Understand The Federal And State 529 Plan Tax Implications
The unsurpassed income tax breaks with 529 plan tax implications validates a parent or grandparent's goal to secure their loved one's educational future. The following information should be used as a general guide only. You should discuss the 529 plan tax implications with a legal or financial advisor for specific details regarding your plan.
Federal 529 plan tax implications
Contributions are not deductible on federal income tax returns and your investment grows tax-deferred. Any distributions made to pay for the beneficiary's college expenses are made tax free.

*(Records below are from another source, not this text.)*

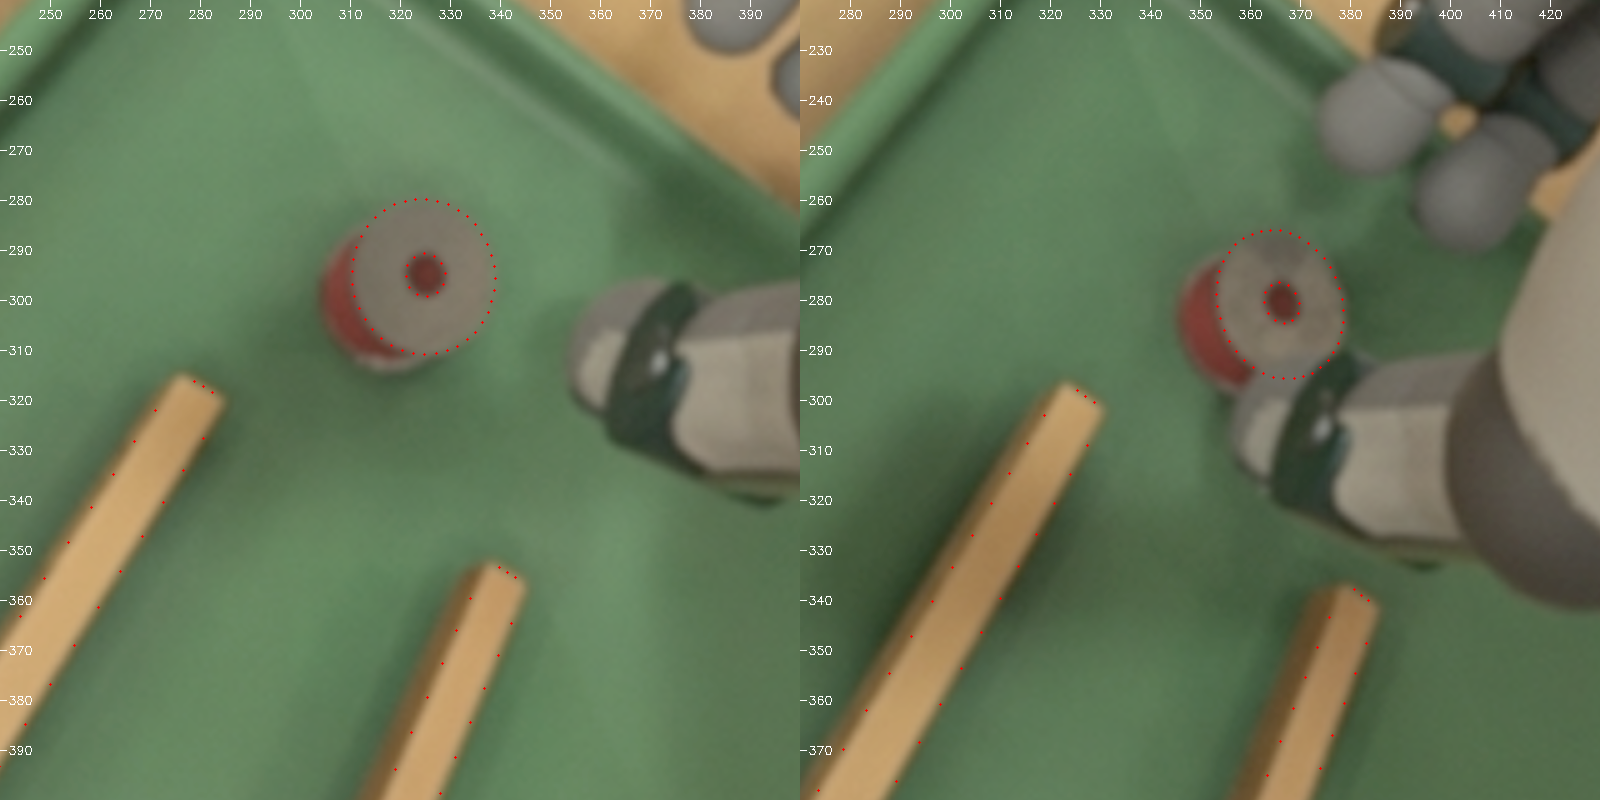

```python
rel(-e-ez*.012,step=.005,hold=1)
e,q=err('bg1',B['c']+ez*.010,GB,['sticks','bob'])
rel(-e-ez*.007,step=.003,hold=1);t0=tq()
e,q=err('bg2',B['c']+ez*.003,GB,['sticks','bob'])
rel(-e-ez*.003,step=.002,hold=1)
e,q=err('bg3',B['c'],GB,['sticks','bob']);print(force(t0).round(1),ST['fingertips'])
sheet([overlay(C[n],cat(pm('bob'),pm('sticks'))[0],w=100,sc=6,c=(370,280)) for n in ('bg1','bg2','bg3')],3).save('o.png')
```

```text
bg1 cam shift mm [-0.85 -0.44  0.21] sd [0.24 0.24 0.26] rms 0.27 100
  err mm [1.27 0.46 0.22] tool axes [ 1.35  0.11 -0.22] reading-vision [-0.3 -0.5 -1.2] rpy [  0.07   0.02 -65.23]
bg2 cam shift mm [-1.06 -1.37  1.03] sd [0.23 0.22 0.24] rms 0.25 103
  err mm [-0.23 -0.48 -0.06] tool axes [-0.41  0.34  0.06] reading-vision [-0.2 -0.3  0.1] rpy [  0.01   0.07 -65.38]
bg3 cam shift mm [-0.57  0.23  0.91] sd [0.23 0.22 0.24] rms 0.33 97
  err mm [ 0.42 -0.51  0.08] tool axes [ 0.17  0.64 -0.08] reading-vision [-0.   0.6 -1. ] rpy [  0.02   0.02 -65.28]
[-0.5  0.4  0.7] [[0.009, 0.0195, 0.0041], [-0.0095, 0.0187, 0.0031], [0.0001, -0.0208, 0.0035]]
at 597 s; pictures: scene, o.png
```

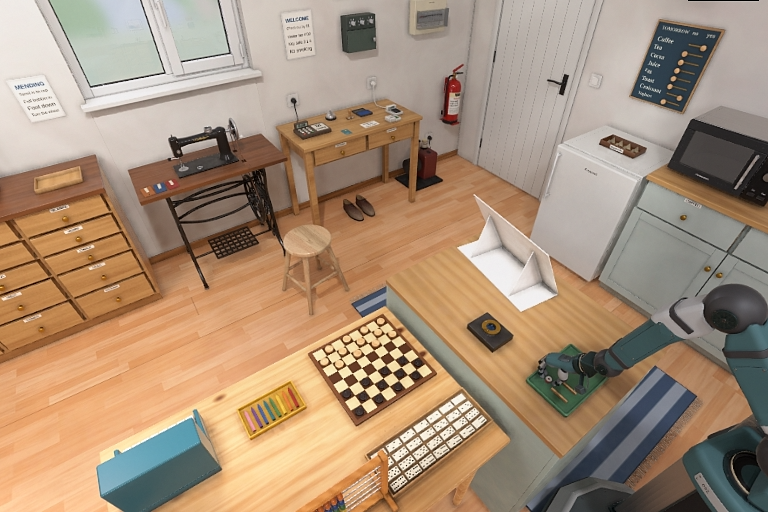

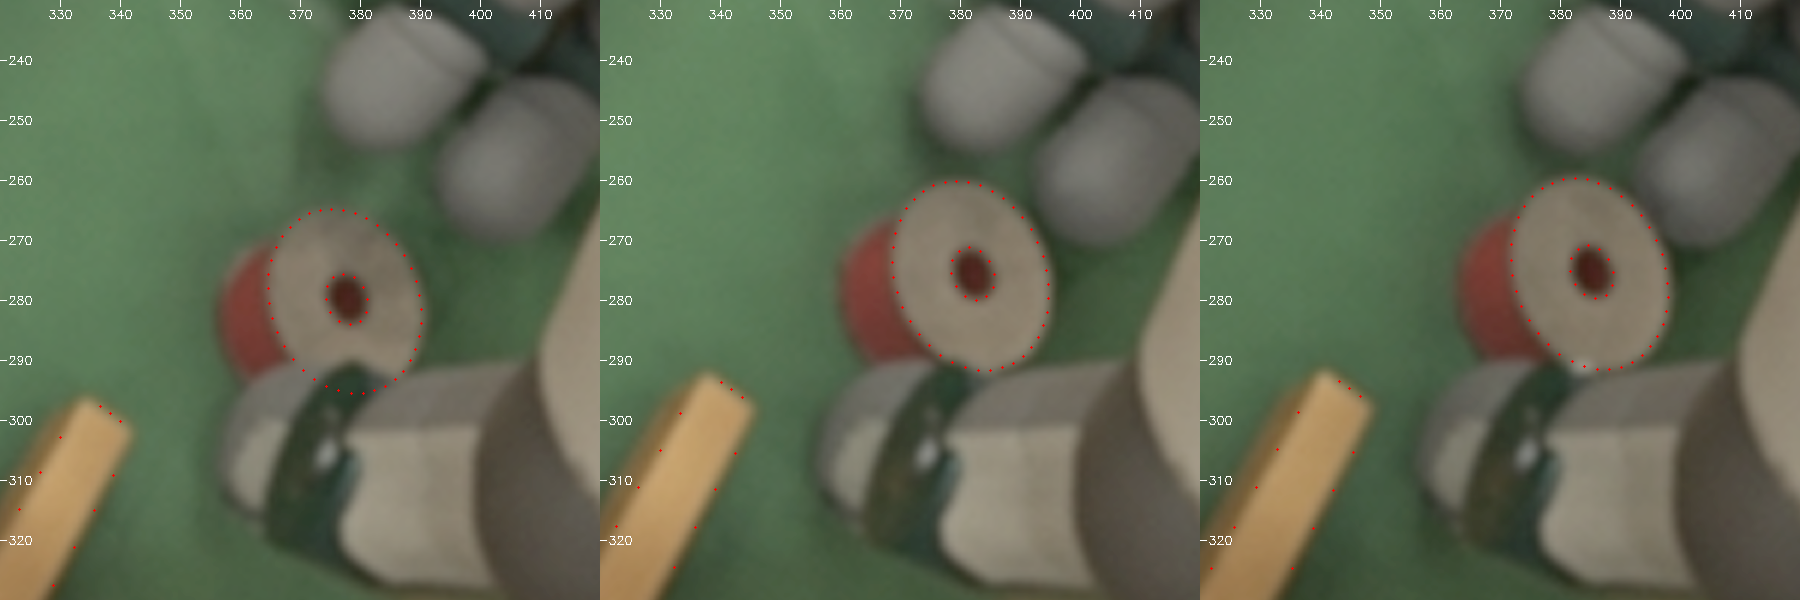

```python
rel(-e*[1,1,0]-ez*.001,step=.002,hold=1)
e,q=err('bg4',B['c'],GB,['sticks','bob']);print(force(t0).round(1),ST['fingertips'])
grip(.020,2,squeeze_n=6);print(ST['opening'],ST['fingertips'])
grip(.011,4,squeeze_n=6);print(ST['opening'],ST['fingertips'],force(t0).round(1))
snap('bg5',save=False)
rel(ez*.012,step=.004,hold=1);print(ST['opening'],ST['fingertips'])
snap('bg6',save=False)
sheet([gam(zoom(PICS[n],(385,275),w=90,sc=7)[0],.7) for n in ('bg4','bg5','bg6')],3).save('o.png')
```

The Pension Protection Act of 2006 made these tax free treatments permanent. Originally, a number of 529 plan features were set to expire at the end of 2010. However, this law extends the 529 plan tax implications under the federal income tax provision. These include the tax free distribution for qualified higher education expenses mentioned previously, and the possibility of increasing the amount of college savings funds that can be used toward room and board expenses, which some plans currently do not offer. If you are currently saving for college with a 529 plan, you can continue or increase your contributions, knowing that the 529 plan tax implications will insure that this important tax benefit will be available. If you have not begun investing, now is a good time to begin. There are college costs calculators available on the internet to assist you with determining the amount your child will need and the amount you can afford to invest. State 529 plan tax implications The state 529 plan tax implications will vary, depending on the state plan you choose to enroll in, and whether or not you are a resident of that state. Some states will allow you to invest in their 529 college savings plan even if you are not a resident, based on in-state and out-of-state status. However, you will not receive the tax deduction or tax credit in that state. There may be 529 plan tax implications applicable to your state of residence. Generally, state 529 plan implications allow deductibles for fund contributions. Also, the beneficiary may be subject to possible taxation when funds are distributed for qualifying education expenses. Evaluate each state plan based on its features and the tax advantages and disadvantages for the account owner and the beneficiary. Keep in mind that the amount of the 529 plan may reduce the beneficiary's eligibility for grants and student loans. Non-qualifying withdrawals are subject to federal and state income tax and a 10 percent penalty.